Friday 15 August 2014

An Open Letter to Alex Salmond: Democracy & the "Will" of the People

Mr Salmond,

During the recent Scottish Independence Debate between yourself and Alistair Darling,you made the statement that for more than half of your life Scotland has been governed by parties that "we" (by which you mean the people of Scotland) didn't elect at Westminster and that these parties have given us the "Poll Tax" and the "Bedroom Tax" (by which you are referring to the under-occupancy penalty, which of course, you know as well as I do, is not a tax).

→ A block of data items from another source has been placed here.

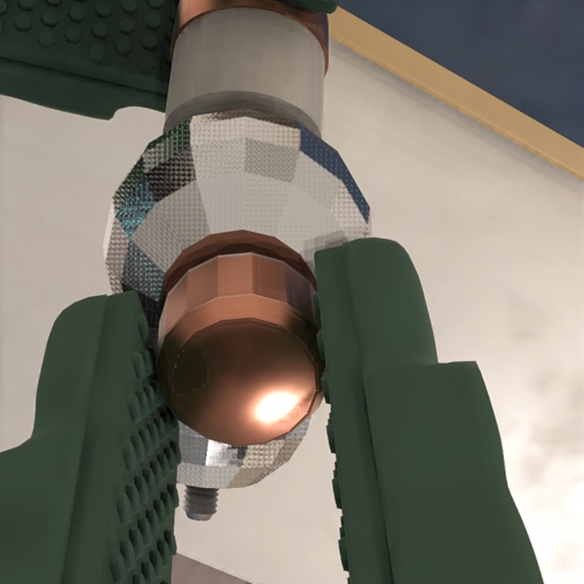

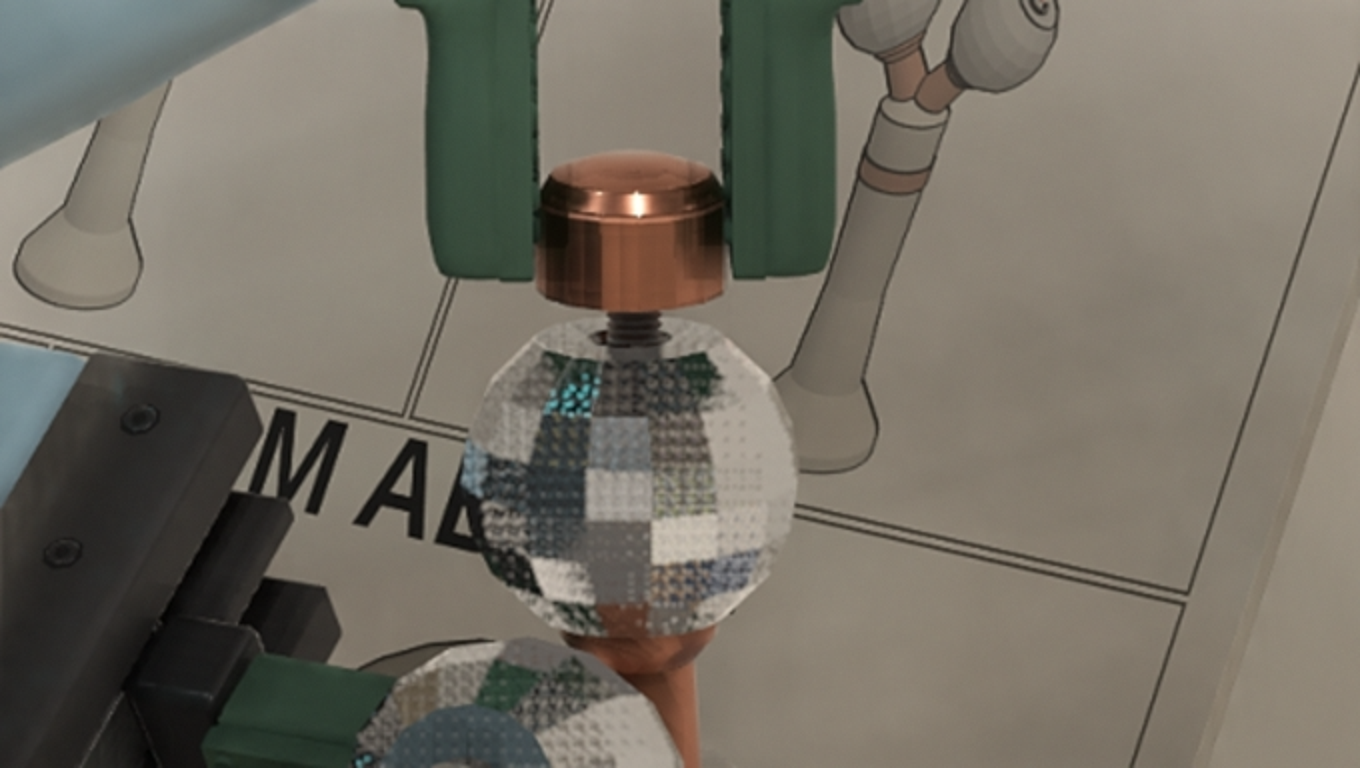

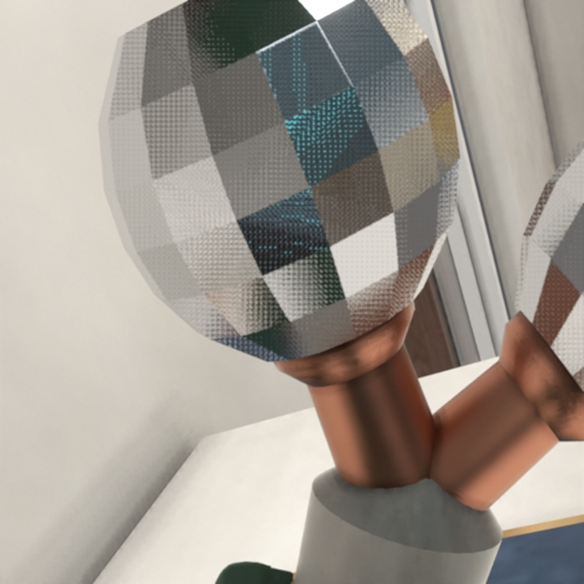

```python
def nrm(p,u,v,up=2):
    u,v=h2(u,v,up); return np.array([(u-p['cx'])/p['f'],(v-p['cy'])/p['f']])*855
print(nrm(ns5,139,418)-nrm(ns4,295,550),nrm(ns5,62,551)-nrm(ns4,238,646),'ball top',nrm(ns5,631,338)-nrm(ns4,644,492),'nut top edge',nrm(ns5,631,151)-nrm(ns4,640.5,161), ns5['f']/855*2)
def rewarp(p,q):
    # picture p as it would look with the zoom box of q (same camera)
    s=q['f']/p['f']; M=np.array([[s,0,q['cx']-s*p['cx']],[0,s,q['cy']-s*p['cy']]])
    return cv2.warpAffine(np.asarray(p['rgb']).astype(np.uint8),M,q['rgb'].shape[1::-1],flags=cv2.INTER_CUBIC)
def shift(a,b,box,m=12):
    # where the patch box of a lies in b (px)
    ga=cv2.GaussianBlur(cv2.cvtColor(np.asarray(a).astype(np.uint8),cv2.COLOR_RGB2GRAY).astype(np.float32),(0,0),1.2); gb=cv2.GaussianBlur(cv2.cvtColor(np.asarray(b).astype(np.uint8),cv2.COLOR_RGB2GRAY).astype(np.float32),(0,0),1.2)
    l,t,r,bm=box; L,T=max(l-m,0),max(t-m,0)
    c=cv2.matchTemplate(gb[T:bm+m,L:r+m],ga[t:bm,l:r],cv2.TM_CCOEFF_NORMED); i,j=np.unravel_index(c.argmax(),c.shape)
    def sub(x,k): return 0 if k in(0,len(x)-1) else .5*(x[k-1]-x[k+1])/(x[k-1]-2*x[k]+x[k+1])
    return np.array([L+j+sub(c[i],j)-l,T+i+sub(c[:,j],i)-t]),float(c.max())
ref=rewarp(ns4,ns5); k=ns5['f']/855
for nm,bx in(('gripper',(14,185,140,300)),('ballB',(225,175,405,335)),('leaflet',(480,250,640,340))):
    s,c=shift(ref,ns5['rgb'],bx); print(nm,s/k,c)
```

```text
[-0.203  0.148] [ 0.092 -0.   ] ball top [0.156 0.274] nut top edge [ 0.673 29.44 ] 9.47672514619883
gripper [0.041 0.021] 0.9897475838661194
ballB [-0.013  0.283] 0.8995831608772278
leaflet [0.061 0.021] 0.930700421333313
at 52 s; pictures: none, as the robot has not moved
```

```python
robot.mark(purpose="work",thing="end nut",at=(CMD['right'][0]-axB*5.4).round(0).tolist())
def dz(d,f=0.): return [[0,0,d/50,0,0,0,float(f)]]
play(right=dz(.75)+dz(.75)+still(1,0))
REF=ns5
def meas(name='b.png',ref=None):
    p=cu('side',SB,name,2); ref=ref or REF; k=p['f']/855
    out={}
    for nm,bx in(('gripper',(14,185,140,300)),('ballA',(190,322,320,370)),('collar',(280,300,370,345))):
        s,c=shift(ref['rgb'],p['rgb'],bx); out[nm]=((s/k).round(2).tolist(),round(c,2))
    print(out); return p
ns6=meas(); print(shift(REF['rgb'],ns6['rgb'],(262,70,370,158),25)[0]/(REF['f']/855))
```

I would like to point out, that for my entire life I have been governed by parties that I didn't elect at either Westminster or Holyrood.  This is part of the nature of democracy - sometimes you get stuck with some politician or some party that you didn't vote for (most of the time if you happen to be a libertarian or a true liberal).  Your adversary Mr Darling observed as much when he quipped about not having voted for you.  This was more than a joke, he clearly understands this important truth concerning the nature of democracy.

Indeed, by your standards the UK has been governed by parties that "we" (by which I mean all of the people of the UK) didn't elect at Westminster for my, and indeed your, entire life.  Not for eighty-three years, since the 1931 UK General Election, has any single party won an absolute majority of votes.  That is to say, for every single one of the 19 UK General Elections held since 1931, the majority of voters in the UK have voted against whomever was in power at Westminster.

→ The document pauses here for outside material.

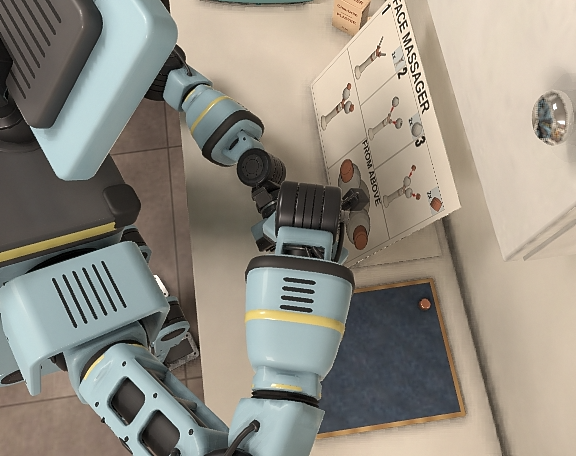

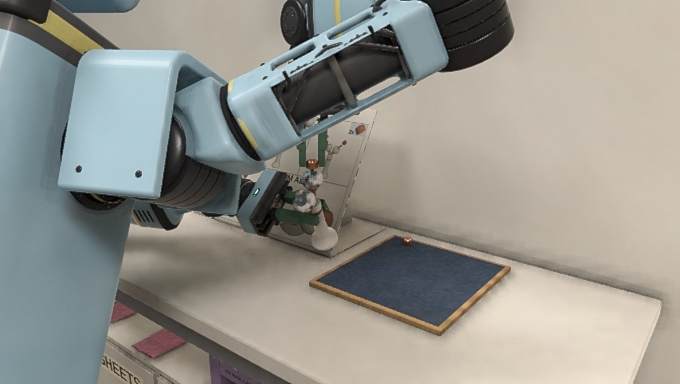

Furthermore, implicit in your statement that "we" the Scottish people didn't elect those parties in Westminster is the idea, to borrow Don Boudreaux's words, that a "multitudinous and extraordinarily complex and diverse group of individuals" (i.e. "the Scottish people") can have "anything reasonably called "a representative" or an agent or agency that carries out its 'will'."  I completely reject such a notion - "[g]roups of people have no 'will'.  It is mistaken anthropomorphism to imagine otherwise."

The distinction which you implicitly draw between "we" the Scottish people and "we" the British (and Northern Irish) people is completely arbitrary.  When politicians move political boundaries to their own advantage we call it gerrymandering.  This argument which you put forward during the debate is nothing more than an argument for gerrymandering on a national scale.

I assure you that I feel more kinship and national identity in common with my English wife and with many English friends, colleagues and acquaintances I have known throughout my life than with you or any of your nationalist party colleagues.